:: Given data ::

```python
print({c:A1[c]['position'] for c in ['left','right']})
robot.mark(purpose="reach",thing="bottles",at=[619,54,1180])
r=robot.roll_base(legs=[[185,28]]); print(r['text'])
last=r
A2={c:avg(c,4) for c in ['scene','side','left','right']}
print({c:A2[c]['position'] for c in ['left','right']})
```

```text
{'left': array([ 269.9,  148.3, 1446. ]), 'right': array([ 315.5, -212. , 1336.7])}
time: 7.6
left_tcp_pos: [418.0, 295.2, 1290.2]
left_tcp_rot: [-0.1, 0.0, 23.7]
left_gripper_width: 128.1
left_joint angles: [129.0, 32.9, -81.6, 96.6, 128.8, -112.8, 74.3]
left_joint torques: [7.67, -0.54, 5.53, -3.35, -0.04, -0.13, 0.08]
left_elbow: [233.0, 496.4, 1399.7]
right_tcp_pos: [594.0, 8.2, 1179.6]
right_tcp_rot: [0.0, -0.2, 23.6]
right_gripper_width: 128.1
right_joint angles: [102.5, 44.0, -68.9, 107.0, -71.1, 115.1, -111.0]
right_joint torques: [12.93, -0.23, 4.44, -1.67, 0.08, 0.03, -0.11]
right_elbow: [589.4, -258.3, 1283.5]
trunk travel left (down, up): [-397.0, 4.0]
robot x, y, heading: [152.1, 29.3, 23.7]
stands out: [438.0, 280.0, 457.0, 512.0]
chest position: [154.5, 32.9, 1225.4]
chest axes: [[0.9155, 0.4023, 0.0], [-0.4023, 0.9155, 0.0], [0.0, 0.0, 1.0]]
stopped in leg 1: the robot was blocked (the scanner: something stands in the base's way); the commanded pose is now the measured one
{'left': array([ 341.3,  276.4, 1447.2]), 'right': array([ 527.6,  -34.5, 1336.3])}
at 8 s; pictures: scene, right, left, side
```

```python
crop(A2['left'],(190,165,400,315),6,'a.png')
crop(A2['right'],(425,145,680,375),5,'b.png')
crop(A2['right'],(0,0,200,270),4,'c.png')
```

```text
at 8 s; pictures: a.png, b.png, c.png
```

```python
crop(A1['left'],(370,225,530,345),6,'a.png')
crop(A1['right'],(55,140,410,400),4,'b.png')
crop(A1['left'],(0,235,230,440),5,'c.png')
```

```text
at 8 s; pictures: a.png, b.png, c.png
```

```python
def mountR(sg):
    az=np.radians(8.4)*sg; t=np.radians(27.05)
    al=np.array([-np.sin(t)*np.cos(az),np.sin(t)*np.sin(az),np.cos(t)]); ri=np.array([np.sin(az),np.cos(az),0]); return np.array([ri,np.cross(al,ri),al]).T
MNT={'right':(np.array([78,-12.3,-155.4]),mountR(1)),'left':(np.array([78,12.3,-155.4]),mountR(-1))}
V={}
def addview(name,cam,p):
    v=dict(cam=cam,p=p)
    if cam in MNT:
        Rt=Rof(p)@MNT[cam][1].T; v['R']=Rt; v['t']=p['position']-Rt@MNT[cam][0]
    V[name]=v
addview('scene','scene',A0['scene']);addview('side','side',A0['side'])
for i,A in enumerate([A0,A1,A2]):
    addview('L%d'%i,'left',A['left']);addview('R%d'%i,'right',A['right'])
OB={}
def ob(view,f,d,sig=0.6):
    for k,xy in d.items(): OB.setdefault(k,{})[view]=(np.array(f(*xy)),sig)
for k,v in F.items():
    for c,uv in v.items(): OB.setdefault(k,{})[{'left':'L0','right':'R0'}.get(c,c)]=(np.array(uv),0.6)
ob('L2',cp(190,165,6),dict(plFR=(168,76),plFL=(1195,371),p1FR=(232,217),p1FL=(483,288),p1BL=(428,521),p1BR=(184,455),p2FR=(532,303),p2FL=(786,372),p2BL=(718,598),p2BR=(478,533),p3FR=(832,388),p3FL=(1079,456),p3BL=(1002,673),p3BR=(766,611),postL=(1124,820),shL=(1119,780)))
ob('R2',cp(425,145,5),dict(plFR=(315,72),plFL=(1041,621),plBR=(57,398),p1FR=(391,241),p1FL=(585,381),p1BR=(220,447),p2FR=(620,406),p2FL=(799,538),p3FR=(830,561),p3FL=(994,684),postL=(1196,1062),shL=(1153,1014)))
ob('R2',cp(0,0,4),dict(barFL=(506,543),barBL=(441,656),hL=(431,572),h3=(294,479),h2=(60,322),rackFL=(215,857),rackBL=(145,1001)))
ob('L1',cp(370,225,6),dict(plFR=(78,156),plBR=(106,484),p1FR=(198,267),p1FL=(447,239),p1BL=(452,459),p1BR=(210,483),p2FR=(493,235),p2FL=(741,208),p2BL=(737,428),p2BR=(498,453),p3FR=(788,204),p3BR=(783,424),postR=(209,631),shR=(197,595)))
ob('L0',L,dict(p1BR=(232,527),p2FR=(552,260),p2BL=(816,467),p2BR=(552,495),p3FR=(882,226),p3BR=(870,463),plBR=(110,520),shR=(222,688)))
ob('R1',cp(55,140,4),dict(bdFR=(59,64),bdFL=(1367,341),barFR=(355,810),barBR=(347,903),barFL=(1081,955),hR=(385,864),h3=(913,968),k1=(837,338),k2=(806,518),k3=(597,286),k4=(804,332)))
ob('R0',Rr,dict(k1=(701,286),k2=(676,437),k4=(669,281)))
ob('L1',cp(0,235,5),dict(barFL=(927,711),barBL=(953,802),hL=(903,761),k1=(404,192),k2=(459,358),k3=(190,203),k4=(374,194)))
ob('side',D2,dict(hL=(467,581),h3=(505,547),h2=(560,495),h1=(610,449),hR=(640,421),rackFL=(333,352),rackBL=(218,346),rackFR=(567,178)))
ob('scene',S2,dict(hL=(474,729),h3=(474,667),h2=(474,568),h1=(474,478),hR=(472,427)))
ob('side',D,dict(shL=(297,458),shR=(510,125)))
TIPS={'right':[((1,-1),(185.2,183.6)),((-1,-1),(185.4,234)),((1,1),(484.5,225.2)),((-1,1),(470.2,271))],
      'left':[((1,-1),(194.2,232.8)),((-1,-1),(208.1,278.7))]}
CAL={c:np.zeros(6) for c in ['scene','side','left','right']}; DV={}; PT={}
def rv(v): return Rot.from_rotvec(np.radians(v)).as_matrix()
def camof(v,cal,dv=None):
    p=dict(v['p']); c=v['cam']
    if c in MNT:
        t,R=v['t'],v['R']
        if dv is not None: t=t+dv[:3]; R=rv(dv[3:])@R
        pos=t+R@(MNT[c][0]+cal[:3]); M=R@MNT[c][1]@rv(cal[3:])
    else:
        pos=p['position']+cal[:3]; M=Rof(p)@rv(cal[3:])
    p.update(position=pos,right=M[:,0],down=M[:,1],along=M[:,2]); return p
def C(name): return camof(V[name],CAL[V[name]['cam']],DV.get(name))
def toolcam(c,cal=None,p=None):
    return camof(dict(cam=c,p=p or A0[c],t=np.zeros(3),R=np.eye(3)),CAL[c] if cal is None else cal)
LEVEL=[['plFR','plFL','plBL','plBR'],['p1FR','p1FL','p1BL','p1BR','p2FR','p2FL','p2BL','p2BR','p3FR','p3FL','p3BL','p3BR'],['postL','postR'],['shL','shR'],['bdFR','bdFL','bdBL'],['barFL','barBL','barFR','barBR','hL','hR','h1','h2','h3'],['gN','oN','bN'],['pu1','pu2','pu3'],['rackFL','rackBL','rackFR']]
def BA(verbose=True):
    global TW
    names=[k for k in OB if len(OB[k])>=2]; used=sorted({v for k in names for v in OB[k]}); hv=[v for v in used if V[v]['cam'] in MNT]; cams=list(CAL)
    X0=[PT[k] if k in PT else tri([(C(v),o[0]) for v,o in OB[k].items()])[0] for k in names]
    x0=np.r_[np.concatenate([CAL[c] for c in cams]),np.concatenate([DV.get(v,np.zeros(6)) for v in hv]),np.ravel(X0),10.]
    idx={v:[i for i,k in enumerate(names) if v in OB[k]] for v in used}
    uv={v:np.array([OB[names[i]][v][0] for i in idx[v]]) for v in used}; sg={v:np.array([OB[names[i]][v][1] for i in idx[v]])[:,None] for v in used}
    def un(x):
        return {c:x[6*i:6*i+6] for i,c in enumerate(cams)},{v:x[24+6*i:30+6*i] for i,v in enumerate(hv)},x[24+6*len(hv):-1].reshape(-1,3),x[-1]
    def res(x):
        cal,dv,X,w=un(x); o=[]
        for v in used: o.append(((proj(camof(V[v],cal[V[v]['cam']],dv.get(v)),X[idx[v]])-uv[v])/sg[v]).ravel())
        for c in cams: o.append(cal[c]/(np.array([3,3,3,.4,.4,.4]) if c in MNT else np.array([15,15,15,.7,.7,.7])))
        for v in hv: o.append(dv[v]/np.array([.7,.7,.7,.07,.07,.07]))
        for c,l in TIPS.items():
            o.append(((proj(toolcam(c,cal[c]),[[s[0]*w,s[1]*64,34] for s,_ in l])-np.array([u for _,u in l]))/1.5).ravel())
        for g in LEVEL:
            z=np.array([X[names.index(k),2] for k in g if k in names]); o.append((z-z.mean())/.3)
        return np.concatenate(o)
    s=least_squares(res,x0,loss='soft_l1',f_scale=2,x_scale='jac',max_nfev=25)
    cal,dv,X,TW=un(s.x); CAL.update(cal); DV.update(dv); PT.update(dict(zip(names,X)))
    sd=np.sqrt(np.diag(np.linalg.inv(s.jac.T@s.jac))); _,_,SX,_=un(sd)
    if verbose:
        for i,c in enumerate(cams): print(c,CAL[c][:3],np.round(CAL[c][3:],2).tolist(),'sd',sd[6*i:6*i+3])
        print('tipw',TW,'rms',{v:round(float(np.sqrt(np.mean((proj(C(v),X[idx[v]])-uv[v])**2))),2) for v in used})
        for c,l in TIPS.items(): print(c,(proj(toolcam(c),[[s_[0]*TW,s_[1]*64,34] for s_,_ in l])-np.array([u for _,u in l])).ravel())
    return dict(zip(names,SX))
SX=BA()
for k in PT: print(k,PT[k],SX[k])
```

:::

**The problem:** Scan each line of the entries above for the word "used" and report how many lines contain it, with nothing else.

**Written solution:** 5